Tour by The Rolling Stones | |
Associated album | Some Girls |
---|---|
Start date | 10 June 1978 |
End date | 26 July 1978 |
Legs | 1 |
No. of shows | 25 |
The Rolling Stones concert chronology |
The Rolling Stones' US Tour 1978 was a concert tour of the United States that took place during June and July 1978, immediately following the release of the group's 1978 album Some Girls. Like the 1972 and 1975 U.S. tours, Bill Graham was the tour promoter. One opening act was Peter Tosh, who was sometimes joined by Mick Jagger for their duet "Don't Look Back".
The tour used a stripped back, minimal stage show compared to the previous Tour of the Americas '75 and Tour of Europe '76, possibly due to the emergence of the punk rock scene and its emphasis solely on music and attitude rather than presenting a grandiose stage extravaganza.
Continuing a schedule started in 1966 of touring the United States exactly every three years, the Stones played in a mixture of theatres, sometimes under a pseudonym (i.e., at the start of the 1978 US Tour in Lakeland, Florida, The Stones were billed on the ticket as "The Great Southeast Stoned Out Wrestling Champions"), arenas, and stadiums, a practice that they would follow for many of their future tours as well. The tour was the first in which Charlie Watts used the famous Gretsch drum set that he continues to play with the Stones to this day, as well as his first employment of a china cymbal as a crash and dropping out his hi-hat when hitting the snare drum, two unique techniques that he continues to employ today. The concerts featured backing vocals by Ronnie Wood and Keith Richards, something that the Stones would get away from beginning with their next tour when Richards handled the majority of the backing vocals himself.

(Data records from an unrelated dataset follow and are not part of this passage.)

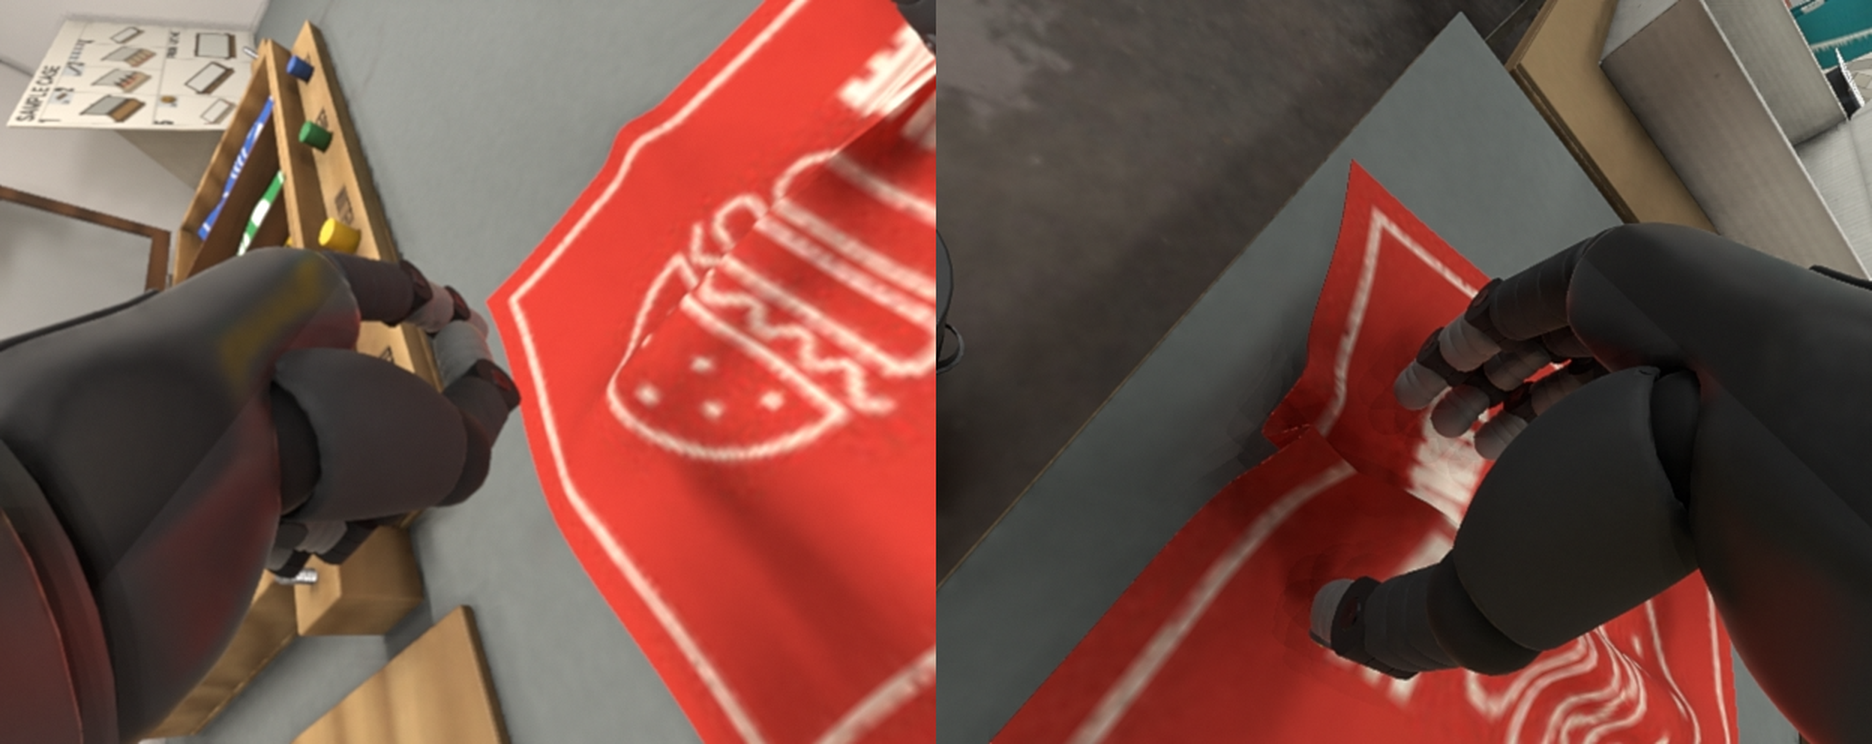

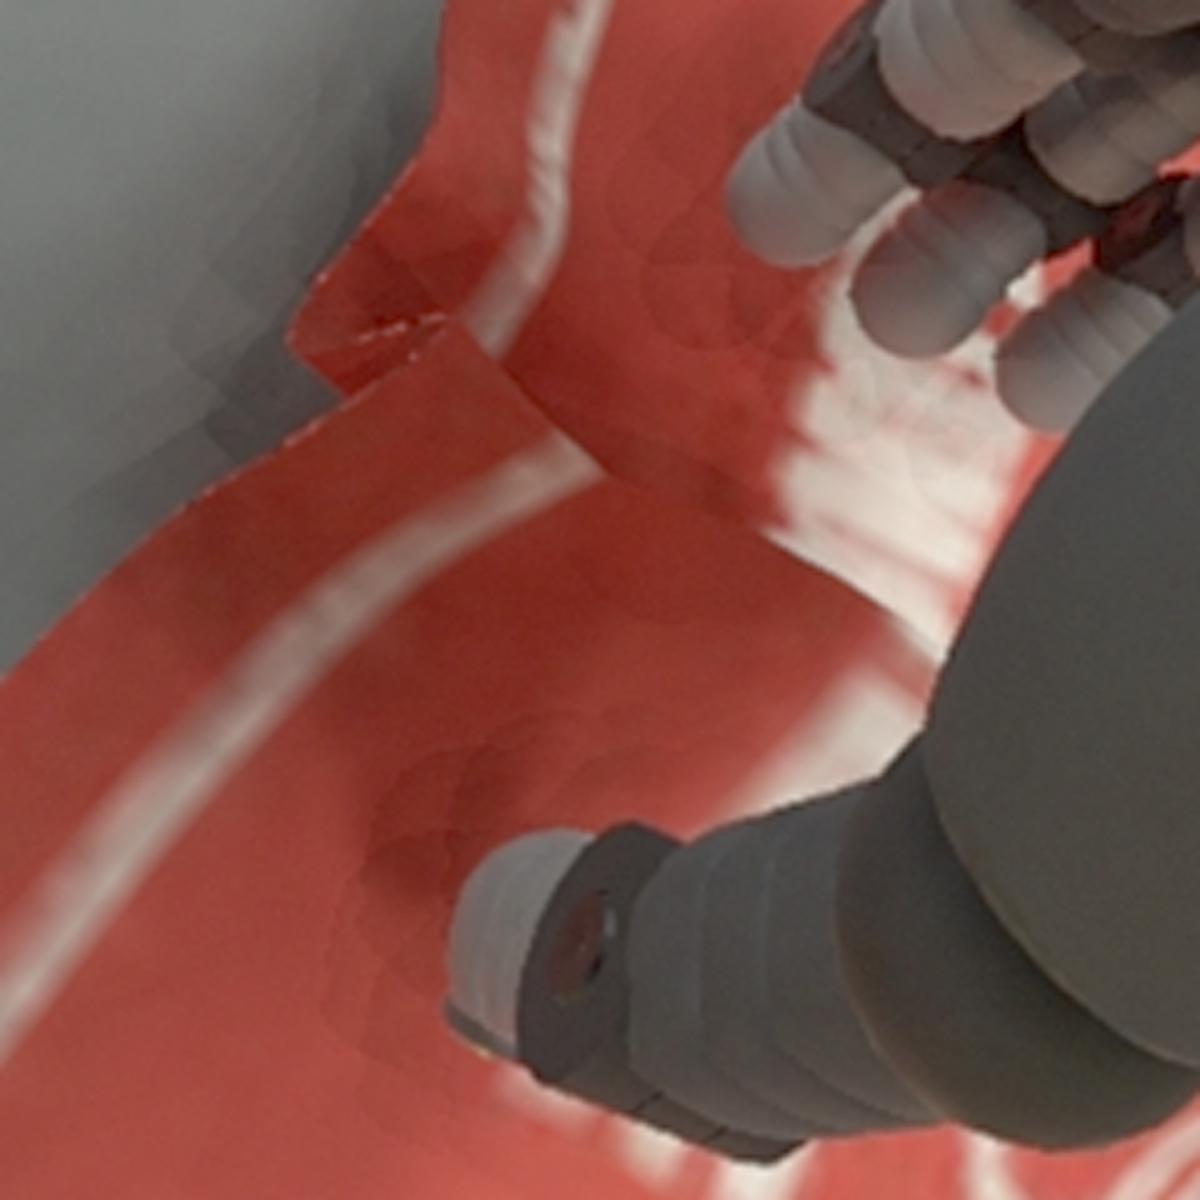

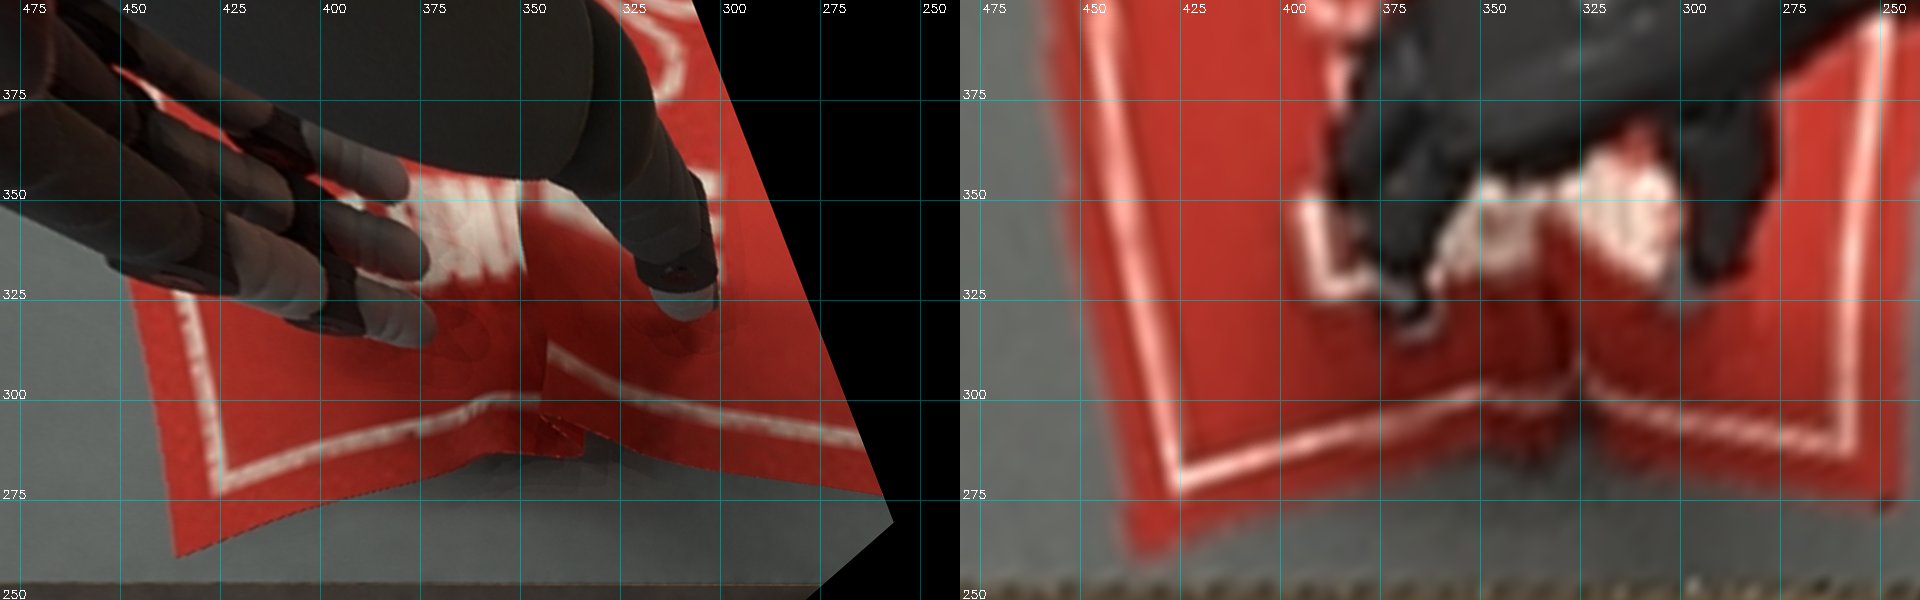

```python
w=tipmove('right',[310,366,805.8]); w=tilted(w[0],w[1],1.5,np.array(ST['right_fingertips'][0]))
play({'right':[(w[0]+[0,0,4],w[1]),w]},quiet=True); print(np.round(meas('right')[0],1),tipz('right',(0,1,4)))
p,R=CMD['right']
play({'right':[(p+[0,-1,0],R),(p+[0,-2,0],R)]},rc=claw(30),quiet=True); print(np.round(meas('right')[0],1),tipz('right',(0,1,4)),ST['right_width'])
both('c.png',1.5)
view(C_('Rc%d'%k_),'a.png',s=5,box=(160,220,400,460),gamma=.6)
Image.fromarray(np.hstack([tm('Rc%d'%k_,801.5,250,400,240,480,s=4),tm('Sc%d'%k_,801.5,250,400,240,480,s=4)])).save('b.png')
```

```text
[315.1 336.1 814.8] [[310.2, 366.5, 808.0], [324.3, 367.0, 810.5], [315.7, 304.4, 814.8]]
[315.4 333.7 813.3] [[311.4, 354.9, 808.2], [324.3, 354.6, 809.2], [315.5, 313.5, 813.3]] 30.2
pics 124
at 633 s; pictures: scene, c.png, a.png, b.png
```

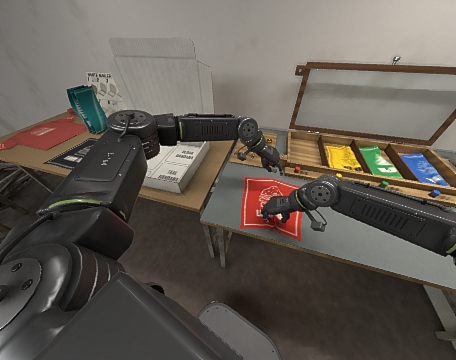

However, this United States tour did not carry on into Europe in 1979, breaking the group's similar schedule of performing in Europe every three years, which had started in 1967. This gap-year from touring prompted Keith Richards to join Ronnie Wood on his 1979 United States solo tour, to promote his then-album Gimme Some Neck, in the process forming the band The New Barbarians.